In a population of size N, suppose that the probability of the occurrence of an event (dubbed a “success”) is P; and the probability of the event’s non-occurrence (dubbed a “failure”) is Q. From this population, suppose that we draw all possible samples of size n. And finally, within each sample, suppose that we determine the proportion of successes p and failures q. In this way, we create a sampling distribution of the proportion.

 

Estimation

When will the sampling distribution be normally distributed?

Generally, the sampling distribution will be approximately normally distributed if any of the following conditions apply.

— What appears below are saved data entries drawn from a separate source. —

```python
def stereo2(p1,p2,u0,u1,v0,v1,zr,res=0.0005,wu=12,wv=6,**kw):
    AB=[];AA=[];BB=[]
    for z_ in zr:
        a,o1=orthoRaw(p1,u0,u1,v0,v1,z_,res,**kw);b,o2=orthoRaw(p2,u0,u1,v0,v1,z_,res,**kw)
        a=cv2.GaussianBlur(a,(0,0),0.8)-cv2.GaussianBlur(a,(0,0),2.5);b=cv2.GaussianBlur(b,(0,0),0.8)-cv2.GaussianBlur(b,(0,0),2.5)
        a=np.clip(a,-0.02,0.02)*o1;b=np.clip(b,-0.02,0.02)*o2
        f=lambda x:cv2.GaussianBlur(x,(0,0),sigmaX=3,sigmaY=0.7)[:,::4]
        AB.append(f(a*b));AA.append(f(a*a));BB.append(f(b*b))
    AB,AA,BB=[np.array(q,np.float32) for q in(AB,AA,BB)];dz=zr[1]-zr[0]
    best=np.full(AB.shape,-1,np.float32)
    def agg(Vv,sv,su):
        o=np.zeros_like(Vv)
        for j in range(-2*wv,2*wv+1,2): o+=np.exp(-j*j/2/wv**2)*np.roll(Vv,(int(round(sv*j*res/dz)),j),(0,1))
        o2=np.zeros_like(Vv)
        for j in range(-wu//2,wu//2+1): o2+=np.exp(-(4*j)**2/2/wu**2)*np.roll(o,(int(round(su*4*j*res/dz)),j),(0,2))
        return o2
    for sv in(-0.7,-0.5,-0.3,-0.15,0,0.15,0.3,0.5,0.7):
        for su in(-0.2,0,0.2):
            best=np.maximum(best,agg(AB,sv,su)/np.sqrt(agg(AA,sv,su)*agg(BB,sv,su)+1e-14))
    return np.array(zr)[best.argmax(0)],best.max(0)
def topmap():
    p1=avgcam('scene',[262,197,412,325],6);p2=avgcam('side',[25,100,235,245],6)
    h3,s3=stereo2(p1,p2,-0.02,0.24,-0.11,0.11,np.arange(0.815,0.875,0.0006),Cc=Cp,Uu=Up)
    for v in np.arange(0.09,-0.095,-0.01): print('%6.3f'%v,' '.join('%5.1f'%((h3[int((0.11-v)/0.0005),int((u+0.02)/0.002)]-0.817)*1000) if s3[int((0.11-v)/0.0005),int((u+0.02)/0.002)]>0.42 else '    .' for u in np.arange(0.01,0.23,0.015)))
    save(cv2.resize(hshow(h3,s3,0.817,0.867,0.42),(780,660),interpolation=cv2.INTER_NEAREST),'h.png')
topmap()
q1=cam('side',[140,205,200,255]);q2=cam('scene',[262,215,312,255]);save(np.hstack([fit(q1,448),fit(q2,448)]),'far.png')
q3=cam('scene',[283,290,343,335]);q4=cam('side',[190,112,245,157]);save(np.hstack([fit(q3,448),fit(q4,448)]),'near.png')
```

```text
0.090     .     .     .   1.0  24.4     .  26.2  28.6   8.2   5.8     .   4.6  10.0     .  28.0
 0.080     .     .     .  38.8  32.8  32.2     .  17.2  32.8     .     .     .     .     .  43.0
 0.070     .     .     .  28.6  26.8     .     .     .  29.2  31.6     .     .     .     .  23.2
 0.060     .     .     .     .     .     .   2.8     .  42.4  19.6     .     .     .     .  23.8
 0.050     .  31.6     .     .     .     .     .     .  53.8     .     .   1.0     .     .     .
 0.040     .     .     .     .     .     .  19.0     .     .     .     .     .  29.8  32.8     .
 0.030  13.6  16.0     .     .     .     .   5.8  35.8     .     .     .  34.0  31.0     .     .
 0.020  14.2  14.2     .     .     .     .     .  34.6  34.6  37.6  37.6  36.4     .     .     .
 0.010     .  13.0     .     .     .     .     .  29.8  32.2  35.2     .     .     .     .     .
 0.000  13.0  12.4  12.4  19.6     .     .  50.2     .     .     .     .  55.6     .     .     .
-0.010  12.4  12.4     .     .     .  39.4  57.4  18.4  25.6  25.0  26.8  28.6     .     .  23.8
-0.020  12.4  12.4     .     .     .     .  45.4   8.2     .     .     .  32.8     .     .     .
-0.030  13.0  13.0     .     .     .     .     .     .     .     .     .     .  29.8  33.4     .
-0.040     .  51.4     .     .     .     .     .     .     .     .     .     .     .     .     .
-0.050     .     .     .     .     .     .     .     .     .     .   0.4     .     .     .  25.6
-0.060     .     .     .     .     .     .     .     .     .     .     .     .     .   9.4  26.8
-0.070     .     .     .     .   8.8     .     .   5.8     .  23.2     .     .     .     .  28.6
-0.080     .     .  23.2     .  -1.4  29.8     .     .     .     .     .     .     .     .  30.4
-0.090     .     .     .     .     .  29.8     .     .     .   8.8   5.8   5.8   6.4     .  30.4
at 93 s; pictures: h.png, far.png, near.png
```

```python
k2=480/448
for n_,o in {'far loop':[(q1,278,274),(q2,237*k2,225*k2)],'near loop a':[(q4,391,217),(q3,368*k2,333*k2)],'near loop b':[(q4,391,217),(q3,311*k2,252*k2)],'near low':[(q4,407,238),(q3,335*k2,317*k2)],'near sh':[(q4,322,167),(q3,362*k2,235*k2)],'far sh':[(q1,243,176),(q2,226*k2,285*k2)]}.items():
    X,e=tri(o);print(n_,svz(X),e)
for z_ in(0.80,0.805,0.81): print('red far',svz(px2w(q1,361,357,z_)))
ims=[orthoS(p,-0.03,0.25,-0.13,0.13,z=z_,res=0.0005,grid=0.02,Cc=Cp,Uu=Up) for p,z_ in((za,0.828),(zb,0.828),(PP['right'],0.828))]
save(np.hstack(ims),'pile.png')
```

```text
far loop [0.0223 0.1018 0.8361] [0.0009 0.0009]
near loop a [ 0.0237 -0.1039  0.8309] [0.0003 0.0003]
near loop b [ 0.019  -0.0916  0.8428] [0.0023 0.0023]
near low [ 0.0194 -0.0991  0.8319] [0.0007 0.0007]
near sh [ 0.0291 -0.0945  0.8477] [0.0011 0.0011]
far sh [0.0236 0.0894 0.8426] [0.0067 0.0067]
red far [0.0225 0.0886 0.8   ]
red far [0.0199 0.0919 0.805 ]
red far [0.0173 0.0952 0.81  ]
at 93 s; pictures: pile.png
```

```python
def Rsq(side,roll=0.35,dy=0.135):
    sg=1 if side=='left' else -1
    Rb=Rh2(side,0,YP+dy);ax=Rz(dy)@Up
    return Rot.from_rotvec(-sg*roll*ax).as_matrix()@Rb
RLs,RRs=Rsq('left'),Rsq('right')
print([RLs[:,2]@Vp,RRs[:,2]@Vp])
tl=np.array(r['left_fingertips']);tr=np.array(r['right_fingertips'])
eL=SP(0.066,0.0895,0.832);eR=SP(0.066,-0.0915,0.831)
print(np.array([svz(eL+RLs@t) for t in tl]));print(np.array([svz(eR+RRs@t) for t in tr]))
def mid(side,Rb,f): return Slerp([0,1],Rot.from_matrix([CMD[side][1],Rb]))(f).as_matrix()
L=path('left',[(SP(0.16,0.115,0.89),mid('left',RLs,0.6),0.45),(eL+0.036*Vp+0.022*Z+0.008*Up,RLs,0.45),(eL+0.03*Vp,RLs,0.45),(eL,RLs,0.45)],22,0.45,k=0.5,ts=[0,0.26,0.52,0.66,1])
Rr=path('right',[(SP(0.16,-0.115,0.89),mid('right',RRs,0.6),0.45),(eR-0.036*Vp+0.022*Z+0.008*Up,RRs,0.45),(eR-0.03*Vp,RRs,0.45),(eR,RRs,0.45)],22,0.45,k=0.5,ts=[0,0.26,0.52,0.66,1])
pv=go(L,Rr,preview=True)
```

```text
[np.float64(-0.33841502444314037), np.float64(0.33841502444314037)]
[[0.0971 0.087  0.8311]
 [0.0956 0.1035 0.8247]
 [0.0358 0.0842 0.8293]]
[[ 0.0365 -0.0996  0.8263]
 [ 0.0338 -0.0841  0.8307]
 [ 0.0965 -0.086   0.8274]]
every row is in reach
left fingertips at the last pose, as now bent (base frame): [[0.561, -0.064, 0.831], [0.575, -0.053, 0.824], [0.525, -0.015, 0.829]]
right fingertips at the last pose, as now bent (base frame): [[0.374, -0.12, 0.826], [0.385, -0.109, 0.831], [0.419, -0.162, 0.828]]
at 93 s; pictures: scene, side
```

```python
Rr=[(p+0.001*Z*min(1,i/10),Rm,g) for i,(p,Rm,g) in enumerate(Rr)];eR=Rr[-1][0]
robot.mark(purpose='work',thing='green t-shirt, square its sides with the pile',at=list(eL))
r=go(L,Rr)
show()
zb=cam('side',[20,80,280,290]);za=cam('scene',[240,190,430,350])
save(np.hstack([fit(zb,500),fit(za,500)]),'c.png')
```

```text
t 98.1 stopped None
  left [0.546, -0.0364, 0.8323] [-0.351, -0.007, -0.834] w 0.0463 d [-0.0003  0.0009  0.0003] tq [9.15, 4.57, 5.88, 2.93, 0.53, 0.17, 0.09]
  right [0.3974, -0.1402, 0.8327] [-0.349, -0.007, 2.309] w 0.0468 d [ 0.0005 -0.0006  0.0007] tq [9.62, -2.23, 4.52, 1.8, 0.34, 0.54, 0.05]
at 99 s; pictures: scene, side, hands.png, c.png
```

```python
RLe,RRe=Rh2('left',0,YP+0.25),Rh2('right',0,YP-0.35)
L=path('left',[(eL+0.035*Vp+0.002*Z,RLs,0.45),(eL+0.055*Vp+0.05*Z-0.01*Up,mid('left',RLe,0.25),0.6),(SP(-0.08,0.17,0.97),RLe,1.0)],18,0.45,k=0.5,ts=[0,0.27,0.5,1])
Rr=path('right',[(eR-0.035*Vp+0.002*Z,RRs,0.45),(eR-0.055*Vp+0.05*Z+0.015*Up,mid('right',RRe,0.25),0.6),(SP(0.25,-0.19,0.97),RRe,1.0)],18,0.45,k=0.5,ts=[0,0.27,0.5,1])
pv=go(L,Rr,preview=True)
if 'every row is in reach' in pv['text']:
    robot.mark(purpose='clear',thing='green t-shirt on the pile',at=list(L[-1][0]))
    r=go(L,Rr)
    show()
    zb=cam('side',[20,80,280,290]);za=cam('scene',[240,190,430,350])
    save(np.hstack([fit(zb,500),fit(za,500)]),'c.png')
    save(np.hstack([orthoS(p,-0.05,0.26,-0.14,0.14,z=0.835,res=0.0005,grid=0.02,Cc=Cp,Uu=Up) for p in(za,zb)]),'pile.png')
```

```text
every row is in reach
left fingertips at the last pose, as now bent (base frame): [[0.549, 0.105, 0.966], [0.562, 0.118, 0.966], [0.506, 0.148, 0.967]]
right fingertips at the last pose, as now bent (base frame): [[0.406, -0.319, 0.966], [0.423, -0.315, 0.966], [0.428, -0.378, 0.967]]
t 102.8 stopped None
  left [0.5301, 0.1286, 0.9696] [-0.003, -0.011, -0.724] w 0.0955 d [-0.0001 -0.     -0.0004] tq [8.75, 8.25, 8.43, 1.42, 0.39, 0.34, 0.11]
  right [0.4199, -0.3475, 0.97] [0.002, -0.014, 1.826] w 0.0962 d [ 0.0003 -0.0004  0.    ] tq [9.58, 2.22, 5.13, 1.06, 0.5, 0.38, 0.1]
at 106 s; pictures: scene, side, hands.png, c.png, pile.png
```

  • The population distribution is normal.
  • The sampling distribution is symmetric, unimodal, without outliers, and the sample size is 15 or less.
  • The sampling distribution is moderately skewed, unimodal, without outliers, and the sample size is between 16 and 40.
  • The sample size is greater than 40, without outliers.

 

 

Testing of Hypothesis in case of large & small samples

Statistical hypothesis:

 

statistical hypothesis is an assumption about a population parameter. This assumption may or may not be true.

 

Types of statistical hypothesis:

There are two types of statistical hypotheses.

  • Null hypothesis. The null hypothesis, denoted by H0, is usually the hypothesis that sample observations result purely from chance.
  • Alternative hypothesis. The alternative hypothesis, denoted by H1or Ha, is the hypothesis that sample observations are influenced by some non-random cause.

 

Hypothesis testing:

 

Statisticians follow a formal process to determine whether to reject a null hypothesis, based on sample data. This process is called hypothesis testing.




 

Steps of hypothesis testing:

Hypothesis testing consists of four steps.

  • State the hypotheses. This involves stating the null and alternative hypotheses. The hypotheses are stated in such a way that they are mutually exclusive. That is, if one is true, the other must be false.
  • Formulate an analysis plan. The analysis plan describes how to use sample data to evaluate the null hypothesis. The evaluation often focuses around a single test statistic.
  • Analyze sample data. Find the value of the test statistic (mean score, proportion, t-score, z-score, etc.) described in the analysis plan.
  • Interpret results. Apply the decision rule described in the analysis plan. If the value of the test statistic is unlikely, based on the null hypothesis, reject the null hypothesis.

 

 

 

 

Decision errors:

Two types of errors can result from a hypothesis test.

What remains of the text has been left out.